JAKARTA, Berita HUKUM- Puluhan aktivis perempuan melakukan aksi demo di Bunderan HI, mempertingati hari anti kekerasan terhadap perempuan yang saat ini marak terjadi baik di luar negeri maupun di dalam negeri, Minggu (25/11)i.
Aksi yang dinamakan Pawai Buruh Perempuan Marah Lawan Kekerasan di rumah, dan di tempat kerja. Aksi kekerasan di luar negeri termasuk TKW yang diperkosa oleh polisi biadab Diraja Malaysia. Selain melakukan aksi mimbar bebas para aktivis perempuan ini juga melakukan aksi teatrikal, seorang wanita yang kakinya dipasung serta mulutnya dilakban, dan seorang lelaki yang menggunakan replika senjata memuntahkan peluru ke arah wanita yang tak berdaya itu.
Aktifis perempuan ini juga membawa sejumlah poster yang mengecam kebiadaban terhadap proses hukum, kasus Marsinah, seorang buruh wanita yang dibunuh dengan menghancurkan vaginanya dan hingga saat ini belum terkuak pelaku utamanya. Korban kekerasan sexsual saat ratusan wanita di perkosa saat peristiwa DOM Aceh.
Aksi demo kali ini bertujuan menggugah kesadaran kaum wanita yang merupakan objek dari kekarasan, kekerasan seksual fisik, kekerasan dalam pabrik, kekerasan rumah tangga. “Negara mengartikan bahwa kekerasan bukan saja tanggung jawab Negara. Pemerkosaan yang pernah terjadi saat DOM Aceh pun tanggung jawab kita semua,” teriak Chirstina Juliana salah seorang orator dari perempuan Mahardika.
Sementara itu ketua FBLP Forum Buruh Lintas Pabrik, Jumisih kepada BeritaHUKUM.com mengatakan, “Kekerasan terhadap wanita saat ini terjadi dimana-mana, di pabrik, di dalam rumah tangga, Negara menganggap hal ini sepele, menggurus rakyat dan gerakan pembelaan rakyat tidak penting,” ujarnya.
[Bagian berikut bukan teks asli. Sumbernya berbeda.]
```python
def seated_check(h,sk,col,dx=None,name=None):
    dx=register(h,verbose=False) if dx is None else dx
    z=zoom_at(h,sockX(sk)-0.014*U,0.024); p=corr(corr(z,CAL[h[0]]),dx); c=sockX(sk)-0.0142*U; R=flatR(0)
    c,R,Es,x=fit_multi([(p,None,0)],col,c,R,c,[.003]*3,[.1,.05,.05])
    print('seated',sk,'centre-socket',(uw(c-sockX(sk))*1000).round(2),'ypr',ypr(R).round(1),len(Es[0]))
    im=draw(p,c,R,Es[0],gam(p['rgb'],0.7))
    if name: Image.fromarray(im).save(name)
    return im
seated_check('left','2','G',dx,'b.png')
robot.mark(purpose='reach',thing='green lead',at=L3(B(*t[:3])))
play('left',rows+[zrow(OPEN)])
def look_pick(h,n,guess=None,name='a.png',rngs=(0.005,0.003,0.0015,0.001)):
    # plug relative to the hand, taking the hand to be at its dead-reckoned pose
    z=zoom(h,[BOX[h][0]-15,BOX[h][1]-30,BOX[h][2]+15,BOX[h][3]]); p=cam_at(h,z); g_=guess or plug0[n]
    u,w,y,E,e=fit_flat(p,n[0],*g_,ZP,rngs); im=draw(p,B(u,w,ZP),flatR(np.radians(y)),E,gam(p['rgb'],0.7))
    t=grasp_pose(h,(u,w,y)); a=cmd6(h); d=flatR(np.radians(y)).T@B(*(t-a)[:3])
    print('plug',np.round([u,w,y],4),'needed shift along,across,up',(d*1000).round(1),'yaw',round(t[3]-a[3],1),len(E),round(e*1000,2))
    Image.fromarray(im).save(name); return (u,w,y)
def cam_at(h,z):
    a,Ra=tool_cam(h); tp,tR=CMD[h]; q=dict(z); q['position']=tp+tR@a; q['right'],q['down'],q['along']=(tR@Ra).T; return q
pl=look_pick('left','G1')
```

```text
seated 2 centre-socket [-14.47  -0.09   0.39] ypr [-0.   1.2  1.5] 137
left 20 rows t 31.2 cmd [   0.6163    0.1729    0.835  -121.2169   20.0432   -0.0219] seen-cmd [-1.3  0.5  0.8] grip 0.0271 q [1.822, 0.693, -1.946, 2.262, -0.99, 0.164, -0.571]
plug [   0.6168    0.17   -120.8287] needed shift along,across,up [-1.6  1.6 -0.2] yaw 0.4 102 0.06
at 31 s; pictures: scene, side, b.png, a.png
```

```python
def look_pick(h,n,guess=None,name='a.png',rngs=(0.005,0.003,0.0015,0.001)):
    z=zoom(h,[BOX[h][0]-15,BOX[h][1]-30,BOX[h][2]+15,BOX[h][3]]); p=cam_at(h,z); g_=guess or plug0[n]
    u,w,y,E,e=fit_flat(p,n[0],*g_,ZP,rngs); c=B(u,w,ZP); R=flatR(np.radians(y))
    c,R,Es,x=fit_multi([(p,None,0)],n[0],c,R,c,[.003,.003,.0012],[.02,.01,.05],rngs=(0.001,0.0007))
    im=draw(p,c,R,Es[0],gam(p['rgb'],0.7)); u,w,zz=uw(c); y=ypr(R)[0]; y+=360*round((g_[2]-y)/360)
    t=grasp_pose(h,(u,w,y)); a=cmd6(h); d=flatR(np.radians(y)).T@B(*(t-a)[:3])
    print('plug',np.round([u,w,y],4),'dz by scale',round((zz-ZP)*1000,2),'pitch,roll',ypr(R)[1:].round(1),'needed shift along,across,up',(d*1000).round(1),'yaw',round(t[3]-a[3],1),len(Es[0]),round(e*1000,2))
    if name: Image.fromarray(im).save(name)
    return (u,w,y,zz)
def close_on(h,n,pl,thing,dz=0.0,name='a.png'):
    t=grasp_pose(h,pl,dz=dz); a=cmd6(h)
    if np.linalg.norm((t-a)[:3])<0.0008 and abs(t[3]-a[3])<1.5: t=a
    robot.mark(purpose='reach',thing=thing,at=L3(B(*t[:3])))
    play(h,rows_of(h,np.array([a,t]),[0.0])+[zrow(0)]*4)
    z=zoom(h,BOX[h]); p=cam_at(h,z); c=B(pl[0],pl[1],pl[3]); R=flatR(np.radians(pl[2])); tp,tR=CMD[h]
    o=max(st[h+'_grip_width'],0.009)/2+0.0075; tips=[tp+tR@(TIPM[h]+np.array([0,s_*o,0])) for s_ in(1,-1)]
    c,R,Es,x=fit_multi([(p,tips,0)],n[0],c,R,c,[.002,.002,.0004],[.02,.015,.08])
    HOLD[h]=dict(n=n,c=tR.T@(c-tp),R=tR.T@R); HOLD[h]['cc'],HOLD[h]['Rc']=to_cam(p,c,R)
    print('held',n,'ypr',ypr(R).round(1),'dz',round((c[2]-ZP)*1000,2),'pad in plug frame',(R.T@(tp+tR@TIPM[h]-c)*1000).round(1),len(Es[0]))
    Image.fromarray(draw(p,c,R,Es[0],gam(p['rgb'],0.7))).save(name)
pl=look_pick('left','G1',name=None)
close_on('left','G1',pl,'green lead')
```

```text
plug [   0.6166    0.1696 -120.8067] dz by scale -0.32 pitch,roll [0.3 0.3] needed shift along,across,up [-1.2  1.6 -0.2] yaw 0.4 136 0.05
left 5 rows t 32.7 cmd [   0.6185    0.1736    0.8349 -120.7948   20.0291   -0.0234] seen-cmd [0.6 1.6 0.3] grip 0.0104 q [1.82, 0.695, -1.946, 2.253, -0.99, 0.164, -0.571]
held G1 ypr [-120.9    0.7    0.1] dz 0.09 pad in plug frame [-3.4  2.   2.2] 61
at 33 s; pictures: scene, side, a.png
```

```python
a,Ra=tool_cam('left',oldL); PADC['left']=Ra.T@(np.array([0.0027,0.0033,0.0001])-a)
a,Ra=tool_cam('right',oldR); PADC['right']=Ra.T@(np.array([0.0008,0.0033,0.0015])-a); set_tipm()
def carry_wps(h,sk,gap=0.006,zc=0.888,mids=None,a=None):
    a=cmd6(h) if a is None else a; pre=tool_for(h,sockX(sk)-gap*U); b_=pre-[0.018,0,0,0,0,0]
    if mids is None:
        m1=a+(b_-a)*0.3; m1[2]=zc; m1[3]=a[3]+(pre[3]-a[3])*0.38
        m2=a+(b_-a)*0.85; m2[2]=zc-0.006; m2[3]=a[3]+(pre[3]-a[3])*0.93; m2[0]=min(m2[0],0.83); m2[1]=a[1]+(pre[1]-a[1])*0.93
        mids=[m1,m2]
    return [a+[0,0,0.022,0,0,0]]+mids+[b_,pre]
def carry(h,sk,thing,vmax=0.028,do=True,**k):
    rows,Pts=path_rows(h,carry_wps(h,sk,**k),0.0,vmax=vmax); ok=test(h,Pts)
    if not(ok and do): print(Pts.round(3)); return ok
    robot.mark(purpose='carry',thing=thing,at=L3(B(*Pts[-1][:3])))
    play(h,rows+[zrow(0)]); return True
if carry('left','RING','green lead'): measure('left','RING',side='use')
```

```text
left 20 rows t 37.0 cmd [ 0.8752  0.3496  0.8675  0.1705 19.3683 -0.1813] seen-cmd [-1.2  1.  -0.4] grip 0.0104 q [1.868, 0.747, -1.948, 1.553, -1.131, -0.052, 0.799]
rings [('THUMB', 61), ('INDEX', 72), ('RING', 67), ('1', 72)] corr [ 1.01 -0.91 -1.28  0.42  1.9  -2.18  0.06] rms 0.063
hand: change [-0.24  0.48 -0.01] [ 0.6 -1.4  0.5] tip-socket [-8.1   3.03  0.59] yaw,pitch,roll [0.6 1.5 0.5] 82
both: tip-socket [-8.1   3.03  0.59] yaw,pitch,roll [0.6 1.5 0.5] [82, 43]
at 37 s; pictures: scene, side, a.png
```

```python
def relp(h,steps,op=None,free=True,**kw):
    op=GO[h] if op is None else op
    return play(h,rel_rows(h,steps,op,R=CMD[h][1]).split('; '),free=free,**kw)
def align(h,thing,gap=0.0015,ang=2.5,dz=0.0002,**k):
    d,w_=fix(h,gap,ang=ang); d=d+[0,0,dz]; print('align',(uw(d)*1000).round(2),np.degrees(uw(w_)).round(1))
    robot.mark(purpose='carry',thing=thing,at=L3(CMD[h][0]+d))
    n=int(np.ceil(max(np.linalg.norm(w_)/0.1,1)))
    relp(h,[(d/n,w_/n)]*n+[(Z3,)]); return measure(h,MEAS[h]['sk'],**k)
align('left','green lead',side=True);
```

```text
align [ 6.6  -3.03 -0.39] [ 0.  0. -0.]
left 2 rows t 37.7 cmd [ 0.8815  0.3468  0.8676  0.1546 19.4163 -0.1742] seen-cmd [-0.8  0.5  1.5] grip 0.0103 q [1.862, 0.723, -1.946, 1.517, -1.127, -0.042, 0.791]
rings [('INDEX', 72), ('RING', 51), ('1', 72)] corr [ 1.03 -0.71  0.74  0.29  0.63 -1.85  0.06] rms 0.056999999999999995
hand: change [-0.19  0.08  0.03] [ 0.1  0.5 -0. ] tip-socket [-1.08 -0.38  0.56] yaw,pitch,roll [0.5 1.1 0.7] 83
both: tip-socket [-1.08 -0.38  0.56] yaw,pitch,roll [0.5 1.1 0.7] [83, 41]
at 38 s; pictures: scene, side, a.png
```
Ditambahkannya, “Pada saat kami malaporkan adanya korban kekerasan sex pada polisi, namun pihak polisi malah mengatakan ini bukan pemerkosan melainkan pencabulan, laporan kami resmi di Polres Bekasi, salah seorang anggota FBLP anaknya diperkosa, dan hingga saat ini tersangka belum ditangkap, malah sebaliknya polisi yang minta keluarga korban untuk berdamai, adanya SMS gelap dan menggunakan RT, sebagai fasilitator ini bukti Negara masih lemah dalam melindungi warganya terutama perempuan,” jelas wanita berjilbab ini.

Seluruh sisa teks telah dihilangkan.